GRAMOPHONE: From Where I Sit – July 2018
It’s fun trawling for online definitions of PERCUSSION. Most are light years behind the curve in evaluating or even just attempting to describe music’s at once most basic and highly sophisticated family of instruments. A phrase like “the striking of one solid object with or against another with some degree of force” might hint at the origins but it doesn’t even begin to address the evolution – ongoing, perpetually ongoing. Essentially any object that can be struck, stroked, shaken, scratched, stirred (and every other form of contact) is fair game. Look at Stomp! with its scrap yard approach to rhythm and roistering on an industrial scale. Its success lies in its universality, the feeling of total (tribal?) inclusiveness that it brings. The tin-can drummer on the street corner, the beatboxer with his astonishing array of oral kit pumping and popping through a small amplifier. Try walking by him. Some primitive impulse stops us in our tracks.
Readers may or may not know of my vested interest in the “cosmic kitchenware” celebrated in this issue but after many childhood years hopelessly persevering but never advancing with dreary piano teachers or in ruthless pursuit of a half-decent (or rather less agonising) sound on a violin I was wooed by a peripatetic music teacher (yes, they change lives) to join the school orchestra playing the tabor or military drum in a performance of Bizet’s “Farandole”. The power instilled in me from anchoring and driving the rhythm of the entire rag-tag band (well someone had to do it) was immense.
I took lessons. I began with the side-drum – or more importantly the side-drum “roll” – the basis of everything and a process wherein the analysis of how it is achieved has little bearing on finally being able to do it. I sought out hopelessly ambitious amateur orchestras, playing Mahler 5 with something called the Hammersmith Philharmonic where my most enduring memory was of the conductor turning to the elderly leader of the second violins in the scherzo and shouting “Don’t panic, Elsie!”

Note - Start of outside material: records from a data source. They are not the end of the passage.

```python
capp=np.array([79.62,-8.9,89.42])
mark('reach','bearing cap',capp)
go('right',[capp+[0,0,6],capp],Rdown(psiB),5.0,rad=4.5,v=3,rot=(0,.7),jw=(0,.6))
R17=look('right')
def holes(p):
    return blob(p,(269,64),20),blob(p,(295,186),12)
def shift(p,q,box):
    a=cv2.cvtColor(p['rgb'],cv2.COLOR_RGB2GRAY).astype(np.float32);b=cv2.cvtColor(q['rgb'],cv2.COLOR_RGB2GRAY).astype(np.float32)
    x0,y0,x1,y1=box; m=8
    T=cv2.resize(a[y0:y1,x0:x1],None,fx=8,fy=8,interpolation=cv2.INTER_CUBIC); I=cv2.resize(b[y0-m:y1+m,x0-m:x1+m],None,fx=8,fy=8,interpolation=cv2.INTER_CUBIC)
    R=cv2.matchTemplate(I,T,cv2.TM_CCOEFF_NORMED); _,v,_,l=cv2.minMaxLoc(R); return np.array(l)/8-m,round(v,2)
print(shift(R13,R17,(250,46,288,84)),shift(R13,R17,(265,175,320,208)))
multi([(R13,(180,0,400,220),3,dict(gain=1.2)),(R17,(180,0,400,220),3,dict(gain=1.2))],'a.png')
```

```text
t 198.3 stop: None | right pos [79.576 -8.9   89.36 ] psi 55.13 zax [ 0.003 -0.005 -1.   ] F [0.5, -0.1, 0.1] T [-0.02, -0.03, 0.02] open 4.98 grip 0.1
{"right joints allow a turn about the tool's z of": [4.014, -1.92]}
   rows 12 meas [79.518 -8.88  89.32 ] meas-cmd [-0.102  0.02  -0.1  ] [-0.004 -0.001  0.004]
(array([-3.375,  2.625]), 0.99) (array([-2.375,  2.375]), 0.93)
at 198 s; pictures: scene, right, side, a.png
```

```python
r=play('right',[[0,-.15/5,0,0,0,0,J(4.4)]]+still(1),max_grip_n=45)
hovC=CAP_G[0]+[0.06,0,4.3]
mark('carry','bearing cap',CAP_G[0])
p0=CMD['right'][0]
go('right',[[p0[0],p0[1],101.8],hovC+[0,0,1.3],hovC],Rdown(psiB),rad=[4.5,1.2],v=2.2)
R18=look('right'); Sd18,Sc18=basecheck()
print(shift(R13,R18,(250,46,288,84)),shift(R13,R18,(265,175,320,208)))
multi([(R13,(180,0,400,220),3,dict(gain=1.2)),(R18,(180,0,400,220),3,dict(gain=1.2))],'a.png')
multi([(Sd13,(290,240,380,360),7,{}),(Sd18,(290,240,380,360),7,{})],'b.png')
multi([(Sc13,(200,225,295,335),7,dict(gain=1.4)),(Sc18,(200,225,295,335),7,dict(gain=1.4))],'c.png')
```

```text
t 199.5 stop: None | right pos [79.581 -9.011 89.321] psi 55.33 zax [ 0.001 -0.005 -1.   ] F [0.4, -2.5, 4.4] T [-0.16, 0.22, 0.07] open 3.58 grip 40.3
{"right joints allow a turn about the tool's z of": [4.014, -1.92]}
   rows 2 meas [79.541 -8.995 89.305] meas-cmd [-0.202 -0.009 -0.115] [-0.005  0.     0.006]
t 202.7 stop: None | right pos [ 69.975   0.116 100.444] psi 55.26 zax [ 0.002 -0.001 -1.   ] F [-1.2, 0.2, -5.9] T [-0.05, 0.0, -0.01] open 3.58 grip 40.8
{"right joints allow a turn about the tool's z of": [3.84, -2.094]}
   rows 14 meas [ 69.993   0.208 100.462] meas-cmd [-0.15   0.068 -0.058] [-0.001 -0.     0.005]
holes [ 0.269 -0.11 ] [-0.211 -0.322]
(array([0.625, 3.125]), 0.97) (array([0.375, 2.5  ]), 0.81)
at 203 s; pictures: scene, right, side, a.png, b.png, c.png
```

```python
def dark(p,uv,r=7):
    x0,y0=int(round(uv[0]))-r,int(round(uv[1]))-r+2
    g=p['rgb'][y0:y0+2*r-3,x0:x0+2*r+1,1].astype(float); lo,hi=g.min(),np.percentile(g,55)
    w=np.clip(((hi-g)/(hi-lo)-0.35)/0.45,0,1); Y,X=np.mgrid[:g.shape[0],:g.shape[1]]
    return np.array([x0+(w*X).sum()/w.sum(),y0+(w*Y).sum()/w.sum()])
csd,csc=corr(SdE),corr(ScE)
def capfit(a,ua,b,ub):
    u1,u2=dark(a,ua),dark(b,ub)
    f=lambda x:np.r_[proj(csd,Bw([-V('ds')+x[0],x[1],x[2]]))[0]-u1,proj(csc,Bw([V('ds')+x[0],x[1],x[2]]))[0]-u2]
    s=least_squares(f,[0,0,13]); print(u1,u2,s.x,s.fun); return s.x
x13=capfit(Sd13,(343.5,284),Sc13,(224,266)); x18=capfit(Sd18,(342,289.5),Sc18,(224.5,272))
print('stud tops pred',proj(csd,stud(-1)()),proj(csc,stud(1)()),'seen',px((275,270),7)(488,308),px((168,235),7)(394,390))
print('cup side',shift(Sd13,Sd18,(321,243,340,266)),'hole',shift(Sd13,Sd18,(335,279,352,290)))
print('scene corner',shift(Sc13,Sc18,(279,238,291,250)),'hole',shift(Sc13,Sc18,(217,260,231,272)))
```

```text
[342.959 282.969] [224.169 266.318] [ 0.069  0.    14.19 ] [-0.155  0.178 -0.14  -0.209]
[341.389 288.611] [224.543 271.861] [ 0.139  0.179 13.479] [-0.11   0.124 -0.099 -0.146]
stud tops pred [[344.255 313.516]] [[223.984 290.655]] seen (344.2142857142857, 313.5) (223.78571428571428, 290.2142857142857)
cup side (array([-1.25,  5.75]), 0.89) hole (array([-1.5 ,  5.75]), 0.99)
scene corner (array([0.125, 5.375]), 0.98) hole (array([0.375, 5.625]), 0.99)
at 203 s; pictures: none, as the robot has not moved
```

Posher gigs beckoned: the Ernest Read Orchestra under Bernard Keefe and the wonderful Muir Matheson (he of all those vintage film soundtracks) who would shout “butchers!” at the strings and whose remark to me during the rehearsal for Elgar’s Cockaigne Overture was witheringly on message: “Mr bass drum – I applaud your enthusiasm but we will be needing the instrument for the concert, you know.” So, several dozen Carmina Burana’s later, the terrifying UK premiere of Carlos Chavez’ Toccata for Percussion, the equally terrifying single cymbal crash in Bruckner’s 7th Symphony (praying for a good contact and a big sound – that’s assuming my timing was spot on), the beginnings of my journalistic career collided with the waning of my percussive pursuits and I found myself in front of the young Simon Rattle playing cymbals in Mahler 6 (for the Salomon Orchestra) a week after interviewing him for the first time. His initial confusion gave way to tentative encouragement – “It had better be bloody classy” – and after some issues with the cowbells (not me, I hasten to add) suggesting, in Rattle’s words, “a bovine orgy”, we collectively almost brought St John’s, Smith Square, down into its crypt.
I miss the skin bashing and the metal beating – and I openly idolise those who push percussion’s infinite possibilities to the stars and back with such passion, creativity and virtuosity.